Look for a much more complete analysis of this matter, including a detailed description of why the Clean Air Act does not allow EPA to regulate power plants in the manner the enviros are demanding, after my comments are officially submitted to EPA later next month (I don't want to give the other side a heads up, ya'll understand that, right?)

Gun Fighting

If your itching for a gun fight, just remember to bring a real gun. Otherwise, even those without guns will be able to smash your head in.

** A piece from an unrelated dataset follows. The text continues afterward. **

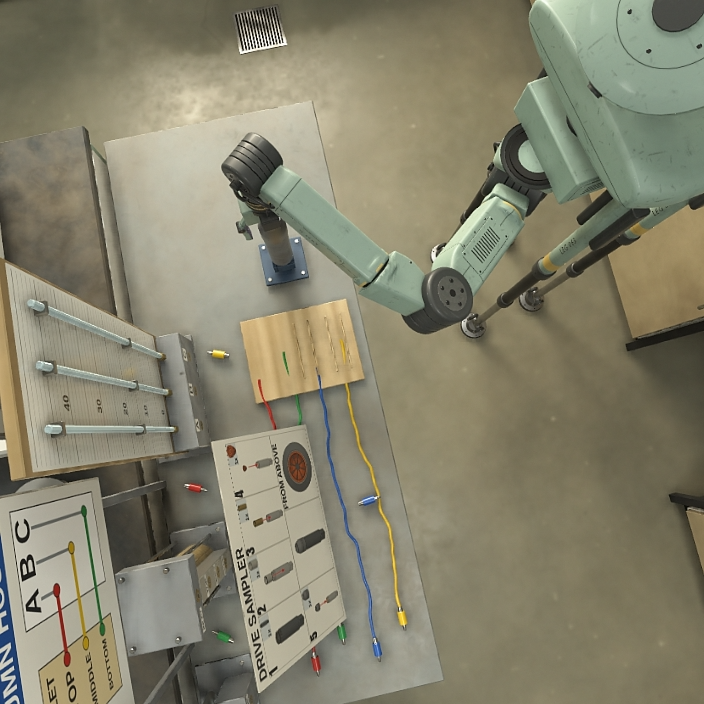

I'm gonna add J.R. Coy to my running list of men amongst men. Even though he would have provided a better service to society by packing heat and permanalty taking care of this guy when he first presented the threat, I appreciate his initative and refusal to back down. I also like the idea of hitting a goblin multiple times with a sledgehammer.

9/11 Hearings

Well, there isn't really a whole lot I can add to the issue. As usual, Peggy Noonan outclasses all other commentators with her thoughtful and serious piece on the hearings today. Peggy clearly understands the importance of the issues and avoids engaging in harsh attacks. She doesn't think the hearings were the right thing to do at this point, but appreciates the respect exhibited by each of the witnesses to their close knit fraternity. As Stuart Benjamin points out, the witnesses all know facts, and were shaped by knowledge, that cannot be disclosed for security reasons and is not possessed by the vast vast majority of commentators. Peggy too seems to understand this and avoids laying blame for specific actions based upon specific intelligence. Everyone has a reason for their actions and the rest of us will never (and can never) know all that went into their decision.

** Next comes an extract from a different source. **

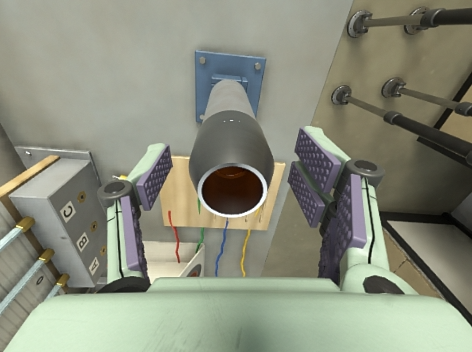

However, if overall blame must be placed, Peggy reserves it for Bill Clinton for creating an atmosphere where long term serious risks were not examined and the focus was on the immediate gratification of sugar coated pet issues. But his fault goes beyond this and reallylies in his lack of moral compass and failure to take risks and do the right thing, polls be dammed, ie: exhibit real leadership
It was a failure of imagination, a failure to envision that a terrible thing could happen, that a particular terrorist group meant to do what it said it would do. There was a sunny and empty-headed assumption that America would stay lucky; after all, we'd been lucky since terrorists hit the World Trade Center in 1993, and that wasn't so bad--just a handful killed. It was a failure to take our enemies seriously. All of us each day have so much we want to do, but the terrorists each day wanted to do one thing: get America. That was an advantage. There was a pass-the-buck mentality that prevails in government, with everyone quick to go on record warning of a threat and then letting the warning itself act as a replacement for action.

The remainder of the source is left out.